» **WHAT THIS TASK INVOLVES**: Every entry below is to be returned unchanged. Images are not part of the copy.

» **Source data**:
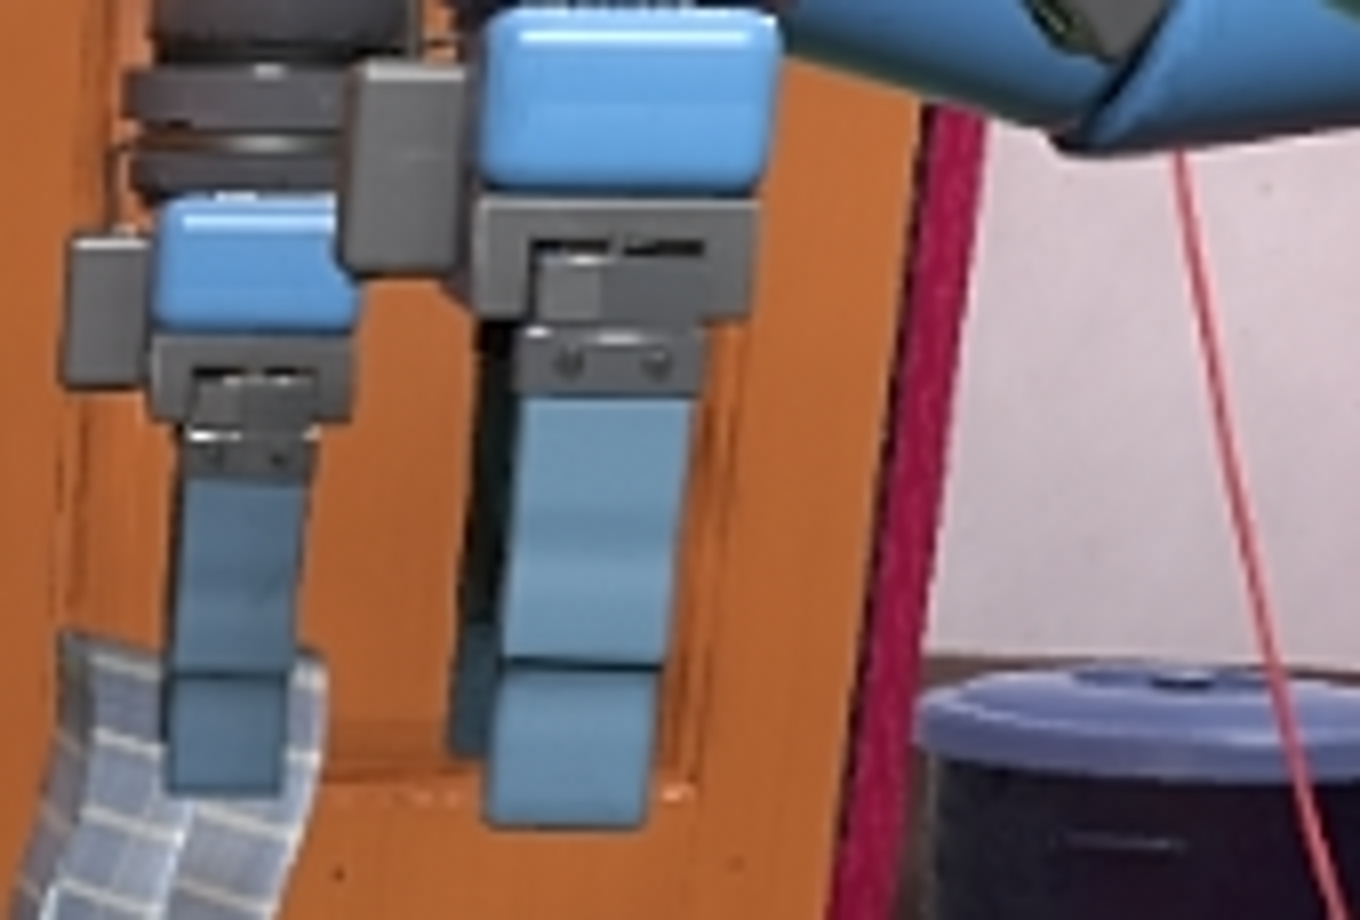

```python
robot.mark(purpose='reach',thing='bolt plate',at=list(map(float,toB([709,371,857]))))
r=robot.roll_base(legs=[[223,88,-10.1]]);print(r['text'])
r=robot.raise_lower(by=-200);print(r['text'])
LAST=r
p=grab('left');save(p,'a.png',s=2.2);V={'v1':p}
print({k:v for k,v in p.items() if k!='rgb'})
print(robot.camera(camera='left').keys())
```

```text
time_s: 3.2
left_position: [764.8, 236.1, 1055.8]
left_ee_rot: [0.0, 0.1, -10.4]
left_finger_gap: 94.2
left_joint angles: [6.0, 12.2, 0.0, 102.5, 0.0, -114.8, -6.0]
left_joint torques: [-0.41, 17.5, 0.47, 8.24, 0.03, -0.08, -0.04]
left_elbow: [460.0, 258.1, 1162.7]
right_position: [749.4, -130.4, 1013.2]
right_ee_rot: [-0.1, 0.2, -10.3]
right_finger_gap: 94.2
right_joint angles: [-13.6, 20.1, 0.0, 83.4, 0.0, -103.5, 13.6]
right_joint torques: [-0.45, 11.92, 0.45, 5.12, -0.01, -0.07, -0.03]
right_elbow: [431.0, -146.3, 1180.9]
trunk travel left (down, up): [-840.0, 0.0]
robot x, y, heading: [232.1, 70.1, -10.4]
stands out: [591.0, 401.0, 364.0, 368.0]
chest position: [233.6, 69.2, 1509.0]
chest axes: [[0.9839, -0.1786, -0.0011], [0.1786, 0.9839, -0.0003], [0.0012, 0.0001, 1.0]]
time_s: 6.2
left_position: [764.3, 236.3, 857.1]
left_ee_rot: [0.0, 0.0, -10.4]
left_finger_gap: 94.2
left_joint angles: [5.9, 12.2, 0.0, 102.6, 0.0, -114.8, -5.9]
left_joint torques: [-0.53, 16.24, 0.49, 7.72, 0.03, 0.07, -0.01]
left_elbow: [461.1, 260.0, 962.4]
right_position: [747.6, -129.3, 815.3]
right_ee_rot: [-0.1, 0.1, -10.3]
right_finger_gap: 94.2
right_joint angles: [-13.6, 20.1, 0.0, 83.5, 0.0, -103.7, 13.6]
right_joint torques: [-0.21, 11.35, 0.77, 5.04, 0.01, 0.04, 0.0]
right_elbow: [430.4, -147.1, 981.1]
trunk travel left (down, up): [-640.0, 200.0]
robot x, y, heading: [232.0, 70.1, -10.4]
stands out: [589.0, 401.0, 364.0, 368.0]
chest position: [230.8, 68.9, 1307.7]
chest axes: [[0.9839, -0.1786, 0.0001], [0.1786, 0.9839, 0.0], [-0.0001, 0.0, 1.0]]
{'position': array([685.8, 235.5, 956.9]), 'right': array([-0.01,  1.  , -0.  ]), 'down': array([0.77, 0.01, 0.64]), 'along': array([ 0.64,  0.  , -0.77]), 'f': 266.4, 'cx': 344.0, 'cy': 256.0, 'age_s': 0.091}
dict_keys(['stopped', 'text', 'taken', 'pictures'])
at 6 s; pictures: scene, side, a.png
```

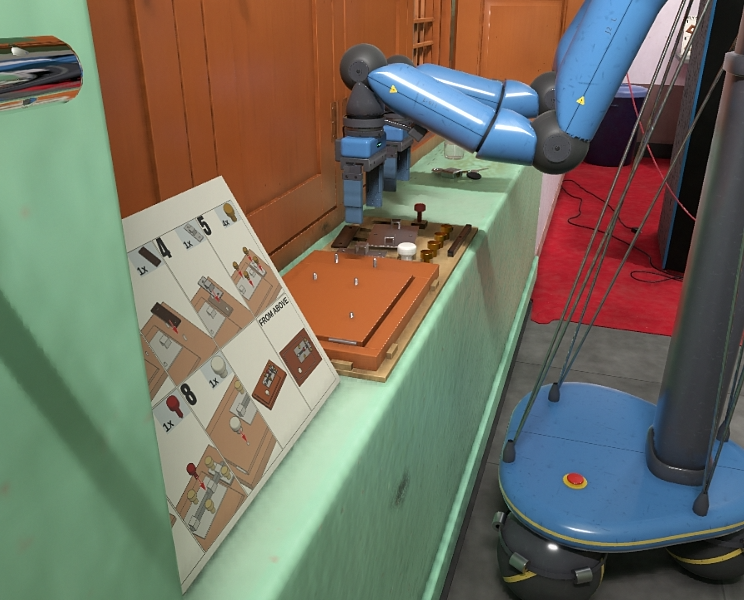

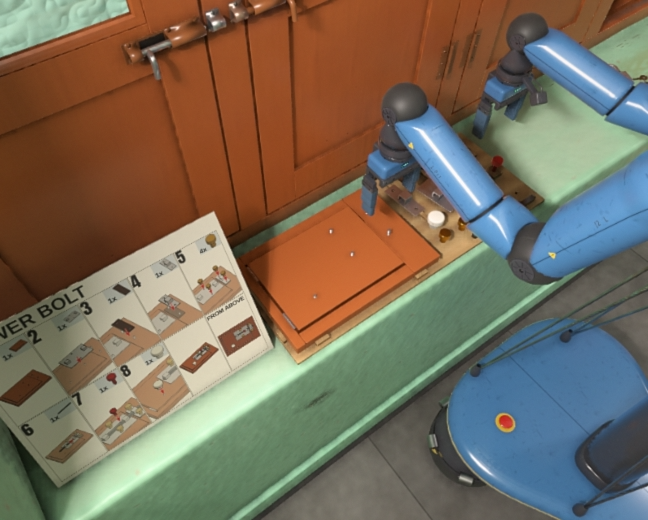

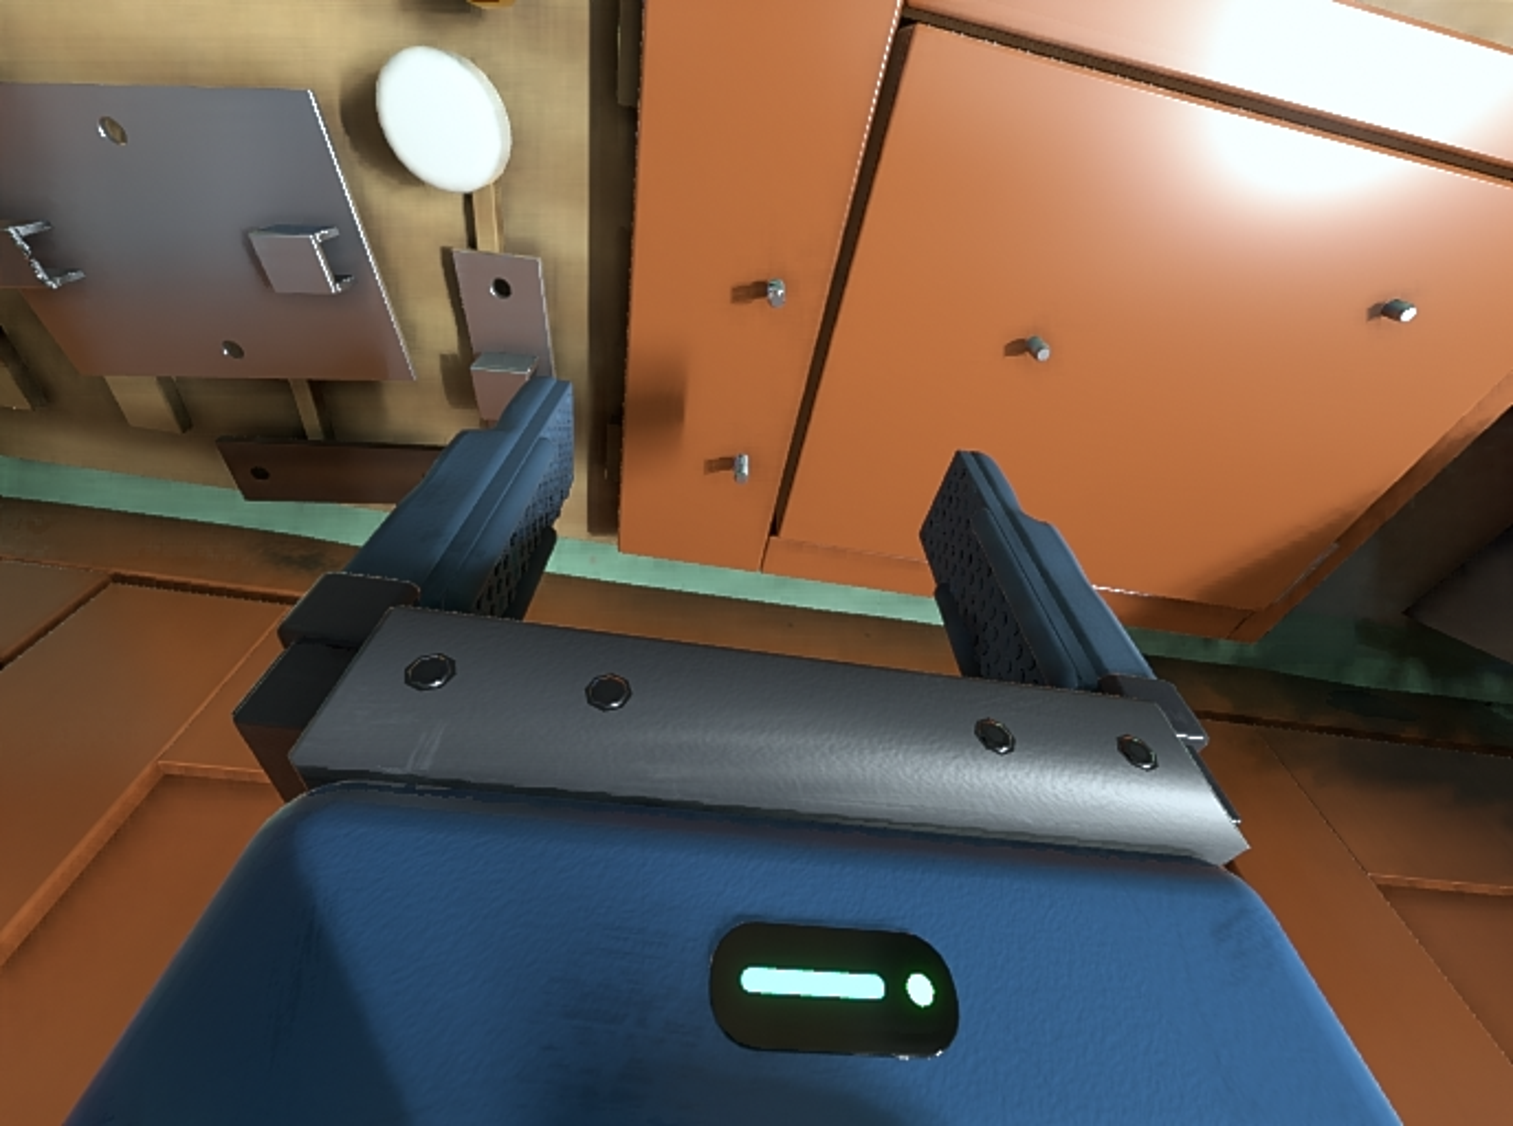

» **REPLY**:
```python
robot.mark(purpose='reach',thing='bolt plate',at=list(map(float,toB([709,371,857]))))
r=robot.roll_base(legs=[[223,88,-10.1]]);print(r['text'])
r=robot.raise_lower(by=-200);print(r['text'])
LAST=r
p=grab('left');save(p,'a.png',s=2.2);V={'v1':p}
print({k:v for k,v in p.items() if k!='rgb'})
print(robot.camera(camera='left').keys())
```

```text
time_s: 3.2
left_position: [764.8, 236.1, 1055.8]
left_ee_rot: [0.0, 0.1, -10.4]
left_finger_gap: 94.2
left_joint angles: [6.0, 12.2, 0.0, 102.5, 0.0, -114.8, -6.0]
left_joint torques: [-0.41, 17.5, 0.47, 8.24, 0.03, -0.08, -0.04]
left_elbow: [460.0, 258.1, 1162.7]
right_position: [749.4, -130.4, 1013.2]
right_ee_rot: [-0.1, 0.2, -10.3]
right_finger_gap: 94.2
right_joint angles: [-13.6, 20.1, 0.0, 83.4, 0.0, -103.5, 13.6]
right_joint torques: [-0.45, 11.92, 0.45, 5.12, -0.01, -0.07, -0.03]
right_elbow: [431.0, -146.3, 1180.9]
trunk travel left (down, up): [-840.0, 0.0]
robot x, y, heading: [232.1, 70.1, -10.4]
stands out: [591.0, 401.0, 364.0, 368.0]
chest position: [233.6, 69.2, 1509.0]
chest axes: [[0.9839, -0.1786, -0.0011], [0.1786, 0.9839, -0.0003], [0.0012, 0.0001, 1.0]]
time_s: 6.2
left_position: [764.3, 236.3, 857.1]
left_ee_rot: [0.0, 0.0, -10.4]
left_finger_gap: 94.2
left_joint angles: [5.9, 12.2, 0.0, 102.6, 0.0, -114.8, -5.9]
left_joint torques: [-0.53, 16.24, 0.49, 7.72, 0.03, 0.07, -0.01]
left_elbow: [461.1, 260.0, 962.4]
right_position: [747.6, -129.3, 815.3]
right_ee_rot: [-0.1, 0.1, -10.3]
right_finger_gap: 94.2
right_joint angles: [-13.6, 20.1, 0.0, 83.5, 0.0, -103.7, 13.6]
right_joint torques: [-0.21, 11.35, 0.77, 5.04, 0.01, 0.04, 0.0]
right_elbow: [430.4, -147.1, 981.1]
trunk travel left (down, up): [-640.0, 200.0]
robot x, y, heading: [232.0, 70.1, -10.4]
stands out: [589.0, 401.0, 364.0, 368.0]
chest position: [230.8, 68.9, 1307.7]
chest axes: [[0.9839, -0.1786, 0.0001], [0.1786, 0.9839, 0.0], [-0.0001, 0.0, 1.0]]
{'position': array([685.8, 235.5, 956.9]), 'right': array([-0.01,  1.  , -0.  ]), 'down': array([0.77, 0.01, 0.64]), 'along': array([ 0.64,  0.  , -0.77]), 'f': 266.4, 'cx': 344.0, 'cy': 256.0, 'age_s': 0.091}
dict_keys(['stopped', 'text', 'taken', 'pictures'])
at 6 s; pictures: scene, side, a.png
```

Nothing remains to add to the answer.